For the year-end audit, Turbodyne changed from Canadian GAAP to US GAAP
due to its pending domicile move to the United States. This accounting change
resulted in the reclassification of $ 6.6 million in research and development
to an expense from a capitalized line item, thereby reflecting higher expenses,
which resulted in an increase in the reported loss for 1997. The net loss
reflects, as previously announced, one time non-operating adjustments as
required by the change from Canadian to US GAAP. This audit was the first audit
completed for Turbodyne by its new accounting firm KPMG Peat Marwick LLP, in
Los Angeles, CA.
Turbodyne's balance sheet has strengthened from a year ago with about a
$ 3.5 million increase in current assets, an increase in working capital to
$ 8.5 million from $ 7.2 million, and the ratio of current assets to current
liabilities is 2:1.
Turbodyne's executive management believes the outlook for 1998 remains
strong as the company rolls out its breakthrough technology on a global scale.
After receiving official EPA certification, the company began shipping
Turbopacs(TM) through its purchase order agreement with Detroit Diesel Corp.
for the EPA's Urban Bus Retrofit/Rebuild program. The company also recently
began testing Turbopacs(TM) on public transit buses in France, as well received
approval to install units in a pilot program for Ralphs Grocery Company's
diesel truck fleet in California.
"Management also expects to see significant growth from the light metals
division in 1998," Singleton said. "This division is experiencing rapid growth,
mainly due to the increase in the Mexican content laws for auto makers with
existing facilities in Mexico.
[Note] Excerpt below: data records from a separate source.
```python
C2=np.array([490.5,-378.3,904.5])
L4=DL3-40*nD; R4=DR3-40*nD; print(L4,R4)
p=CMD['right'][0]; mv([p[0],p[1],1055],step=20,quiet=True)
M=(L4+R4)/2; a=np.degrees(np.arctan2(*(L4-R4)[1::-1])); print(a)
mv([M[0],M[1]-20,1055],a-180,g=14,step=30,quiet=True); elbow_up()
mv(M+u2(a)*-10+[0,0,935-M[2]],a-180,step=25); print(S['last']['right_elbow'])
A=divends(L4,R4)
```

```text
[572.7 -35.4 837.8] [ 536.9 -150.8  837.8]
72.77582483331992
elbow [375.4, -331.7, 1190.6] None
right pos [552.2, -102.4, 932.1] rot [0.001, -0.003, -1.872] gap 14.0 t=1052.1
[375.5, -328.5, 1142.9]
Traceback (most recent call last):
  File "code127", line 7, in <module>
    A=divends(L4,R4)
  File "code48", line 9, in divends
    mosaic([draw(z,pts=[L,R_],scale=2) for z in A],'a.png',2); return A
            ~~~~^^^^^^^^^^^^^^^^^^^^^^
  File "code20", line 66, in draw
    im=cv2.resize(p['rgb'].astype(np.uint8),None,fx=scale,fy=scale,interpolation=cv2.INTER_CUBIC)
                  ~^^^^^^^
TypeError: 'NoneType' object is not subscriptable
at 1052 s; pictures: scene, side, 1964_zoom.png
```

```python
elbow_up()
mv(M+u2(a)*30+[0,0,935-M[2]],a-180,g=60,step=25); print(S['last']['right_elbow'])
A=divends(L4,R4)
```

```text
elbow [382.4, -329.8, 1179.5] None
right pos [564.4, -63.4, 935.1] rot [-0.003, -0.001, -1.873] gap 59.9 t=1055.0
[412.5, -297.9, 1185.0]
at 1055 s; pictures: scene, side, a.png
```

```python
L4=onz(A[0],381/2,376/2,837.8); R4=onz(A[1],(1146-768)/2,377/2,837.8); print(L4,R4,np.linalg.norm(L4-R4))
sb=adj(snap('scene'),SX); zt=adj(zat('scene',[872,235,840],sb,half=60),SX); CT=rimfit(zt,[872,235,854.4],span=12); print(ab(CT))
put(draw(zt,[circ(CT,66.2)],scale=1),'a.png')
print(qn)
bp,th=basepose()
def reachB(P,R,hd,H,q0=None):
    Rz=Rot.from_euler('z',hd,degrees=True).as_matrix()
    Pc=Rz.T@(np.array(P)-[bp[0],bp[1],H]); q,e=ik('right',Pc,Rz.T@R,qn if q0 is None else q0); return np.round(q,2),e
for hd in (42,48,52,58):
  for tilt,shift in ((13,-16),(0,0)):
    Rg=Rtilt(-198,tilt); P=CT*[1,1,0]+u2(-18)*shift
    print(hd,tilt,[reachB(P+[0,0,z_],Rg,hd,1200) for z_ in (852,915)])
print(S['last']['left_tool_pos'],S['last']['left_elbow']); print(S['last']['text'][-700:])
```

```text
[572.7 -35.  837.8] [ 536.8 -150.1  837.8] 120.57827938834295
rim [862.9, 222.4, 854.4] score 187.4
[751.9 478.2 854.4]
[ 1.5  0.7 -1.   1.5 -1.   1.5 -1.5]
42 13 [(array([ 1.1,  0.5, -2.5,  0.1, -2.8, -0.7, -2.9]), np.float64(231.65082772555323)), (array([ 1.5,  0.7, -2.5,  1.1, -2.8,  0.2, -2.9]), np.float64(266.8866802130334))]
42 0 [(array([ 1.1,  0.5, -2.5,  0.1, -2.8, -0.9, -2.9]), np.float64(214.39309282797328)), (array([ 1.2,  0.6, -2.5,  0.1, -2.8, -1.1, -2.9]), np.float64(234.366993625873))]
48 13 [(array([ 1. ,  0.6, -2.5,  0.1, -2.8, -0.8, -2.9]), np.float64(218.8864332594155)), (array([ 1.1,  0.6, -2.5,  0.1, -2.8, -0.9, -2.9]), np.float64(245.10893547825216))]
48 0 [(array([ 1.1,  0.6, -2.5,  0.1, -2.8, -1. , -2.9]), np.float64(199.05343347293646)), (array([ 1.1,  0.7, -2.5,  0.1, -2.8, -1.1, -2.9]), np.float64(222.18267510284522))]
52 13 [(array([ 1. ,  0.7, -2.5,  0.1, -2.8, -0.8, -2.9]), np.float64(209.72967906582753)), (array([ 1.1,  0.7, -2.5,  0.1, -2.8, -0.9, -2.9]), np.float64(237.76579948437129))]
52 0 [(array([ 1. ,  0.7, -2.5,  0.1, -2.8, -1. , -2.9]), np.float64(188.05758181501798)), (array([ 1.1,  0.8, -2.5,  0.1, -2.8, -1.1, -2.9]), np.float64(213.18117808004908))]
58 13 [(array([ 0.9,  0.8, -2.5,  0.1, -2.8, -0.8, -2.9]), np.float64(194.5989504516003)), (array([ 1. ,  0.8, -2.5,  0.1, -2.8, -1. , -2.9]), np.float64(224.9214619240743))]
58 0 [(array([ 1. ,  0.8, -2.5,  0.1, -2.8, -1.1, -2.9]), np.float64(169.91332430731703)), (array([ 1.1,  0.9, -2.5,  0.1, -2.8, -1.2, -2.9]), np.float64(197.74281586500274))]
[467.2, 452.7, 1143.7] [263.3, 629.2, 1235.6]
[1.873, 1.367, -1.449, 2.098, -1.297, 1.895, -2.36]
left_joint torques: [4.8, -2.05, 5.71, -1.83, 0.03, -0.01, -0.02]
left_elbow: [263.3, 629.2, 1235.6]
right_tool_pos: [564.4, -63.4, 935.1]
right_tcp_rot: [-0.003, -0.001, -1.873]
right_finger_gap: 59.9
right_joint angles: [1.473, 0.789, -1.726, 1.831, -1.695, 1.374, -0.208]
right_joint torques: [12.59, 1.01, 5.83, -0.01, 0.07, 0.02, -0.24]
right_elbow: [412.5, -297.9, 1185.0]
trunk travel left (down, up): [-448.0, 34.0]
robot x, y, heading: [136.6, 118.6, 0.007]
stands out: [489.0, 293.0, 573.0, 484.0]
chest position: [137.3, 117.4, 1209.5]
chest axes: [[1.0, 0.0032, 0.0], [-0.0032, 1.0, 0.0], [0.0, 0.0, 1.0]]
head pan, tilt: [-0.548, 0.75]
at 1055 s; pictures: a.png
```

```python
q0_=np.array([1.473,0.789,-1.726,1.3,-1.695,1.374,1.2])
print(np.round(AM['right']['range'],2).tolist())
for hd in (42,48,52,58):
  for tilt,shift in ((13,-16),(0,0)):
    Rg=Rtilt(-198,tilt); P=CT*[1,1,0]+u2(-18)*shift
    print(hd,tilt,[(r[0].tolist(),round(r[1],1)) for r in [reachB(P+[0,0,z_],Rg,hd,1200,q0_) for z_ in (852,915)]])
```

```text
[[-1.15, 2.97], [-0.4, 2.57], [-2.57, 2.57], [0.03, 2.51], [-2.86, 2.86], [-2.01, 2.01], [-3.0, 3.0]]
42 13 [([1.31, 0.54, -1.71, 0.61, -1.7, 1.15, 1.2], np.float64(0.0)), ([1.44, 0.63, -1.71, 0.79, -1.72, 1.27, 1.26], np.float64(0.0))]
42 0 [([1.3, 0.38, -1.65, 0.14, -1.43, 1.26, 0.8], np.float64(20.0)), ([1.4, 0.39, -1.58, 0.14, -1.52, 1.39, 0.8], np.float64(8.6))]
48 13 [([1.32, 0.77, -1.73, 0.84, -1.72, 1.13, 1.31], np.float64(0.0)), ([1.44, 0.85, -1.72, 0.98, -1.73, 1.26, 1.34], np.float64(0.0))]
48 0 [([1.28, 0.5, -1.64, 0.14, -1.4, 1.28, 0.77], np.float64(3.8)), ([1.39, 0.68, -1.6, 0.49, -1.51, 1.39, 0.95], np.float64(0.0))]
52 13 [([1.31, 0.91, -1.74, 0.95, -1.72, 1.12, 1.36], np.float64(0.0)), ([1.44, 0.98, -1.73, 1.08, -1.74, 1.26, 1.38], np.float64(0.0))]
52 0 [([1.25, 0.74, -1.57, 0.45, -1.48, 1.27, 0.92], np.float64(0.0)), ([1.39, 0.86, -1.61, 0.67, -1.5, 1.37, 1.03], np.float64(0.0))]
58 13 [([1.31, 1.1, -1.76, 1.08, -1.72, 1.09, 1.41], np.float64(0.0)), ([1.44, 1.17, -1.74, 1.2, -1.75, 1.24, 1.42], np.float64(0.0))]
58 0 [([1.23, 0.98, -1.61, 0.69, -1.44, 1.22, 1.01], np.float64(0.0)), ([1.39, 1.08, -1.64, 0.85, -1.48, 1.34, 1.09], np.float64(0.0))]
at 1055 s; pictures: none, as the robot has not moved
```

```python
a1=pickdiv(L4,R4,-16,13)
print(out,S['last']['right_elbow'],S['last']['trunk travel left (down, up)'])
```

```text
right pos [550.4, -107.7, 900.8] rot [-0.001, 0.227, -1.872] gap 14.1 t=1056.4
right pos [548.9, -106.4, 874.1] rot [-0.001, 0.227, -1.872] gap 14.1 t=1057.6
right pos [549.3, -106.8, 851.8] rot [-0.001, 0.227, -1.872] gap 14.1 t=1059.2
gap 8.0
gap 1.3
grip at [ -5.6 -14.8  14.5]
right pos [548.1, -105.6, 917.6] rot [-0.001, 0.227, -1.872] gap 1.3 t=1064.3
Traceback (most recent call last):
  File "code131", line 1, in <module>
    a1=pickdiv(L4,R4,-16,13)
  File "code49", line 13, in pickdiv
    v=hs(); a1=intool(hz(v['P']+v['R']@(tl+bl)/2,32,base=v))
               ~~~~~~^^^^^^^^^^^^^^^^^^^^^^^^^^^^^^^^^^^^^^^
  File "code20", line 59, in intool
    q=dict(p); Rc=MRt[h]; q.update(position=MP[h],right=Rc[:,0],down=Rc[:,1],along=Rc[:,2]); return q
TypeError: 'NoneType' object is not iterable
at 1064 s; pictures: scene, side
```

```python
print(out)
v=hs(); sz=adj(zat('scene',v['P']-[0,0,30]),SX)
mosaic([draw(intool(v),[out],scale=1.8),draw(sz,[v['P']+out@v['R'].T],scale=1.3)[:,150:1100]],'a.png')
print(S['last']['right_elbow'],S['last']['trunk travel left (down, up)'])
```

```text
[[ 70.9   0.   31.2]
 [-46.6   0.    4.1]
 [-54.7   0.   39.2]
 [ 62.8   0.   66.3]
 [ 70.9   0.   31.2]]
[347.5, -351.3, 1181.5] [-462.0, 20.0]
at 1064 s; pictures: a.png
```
This division's backlog currently stands at
$ 115 million."
Turbodyne Systems, the high technology division of Turbodyne,
manufactures, designs, markets and develops patented pollution-reduction, fuel
economy and performance enhancing technology for internal combustion engines in
the automotive, transportation, construction, marine, agriculture, mining,
military and power generation industries. Turbodyne's light metals division is
a manufacturer of machined aluminum castings and a leading supplier to the
automotive industry.
Offices and plants are located in Carpinteria, La Mirada, Encinitas and
Woodland Hills, CA; Ensenada and Mexico City, Mexico; Northants, England;
Frankfurt, Germany; Vancouver, Canada; and Paris, France.
TURBODYNE TECHNOLOGIES INC.
"John P. Singleton"
- -----------------------------
John P. Singleton
Chief Operating Officer & CFO
Turbodyne's world wide web address is: http://www.turbodyne.com
Except for the historical information contained in this news release, the
matters discussed herein include forward-looking statements that involve risks
and uncertainties. Among the important factors that could cause actual results
to differ from those indicated in the forward-looking statements are: the
availability and acceptance of the Turbodyne products; the impact of
competitive products and pricing; the performance by the company under existing
purchase contracts and the ability to obtain new contracts; the ability of the
company to contain expenses, conditions within the global automotive market,
general economic conditions and political changes both domestically and
overseas.
TURBODYNE TECHNOLOGIES INC.
AND SUBSIDIARIES
Consolidated Statements of Operations
Years Ended December 31, 1997 and 1996
1997 1996
-------------- -------------
Net Sales $ 39,165,000 13,944,000
Cost of goods sold 32,326,000 12,101,000
-------------- -------------
Gross profit 6,839,000 1,843,000
Selling, research, general and
administrative expenses 18,982,000 7,781,000
-------------- -------------
Loss from operations (12,143,000) (5,938,000)
Other expense (income):
Interest expense, net 770,000 360,000
Other, net 66,000 (315,000)
-------------- -------------
Loss before income taxes (12,979,000) 5,938,000)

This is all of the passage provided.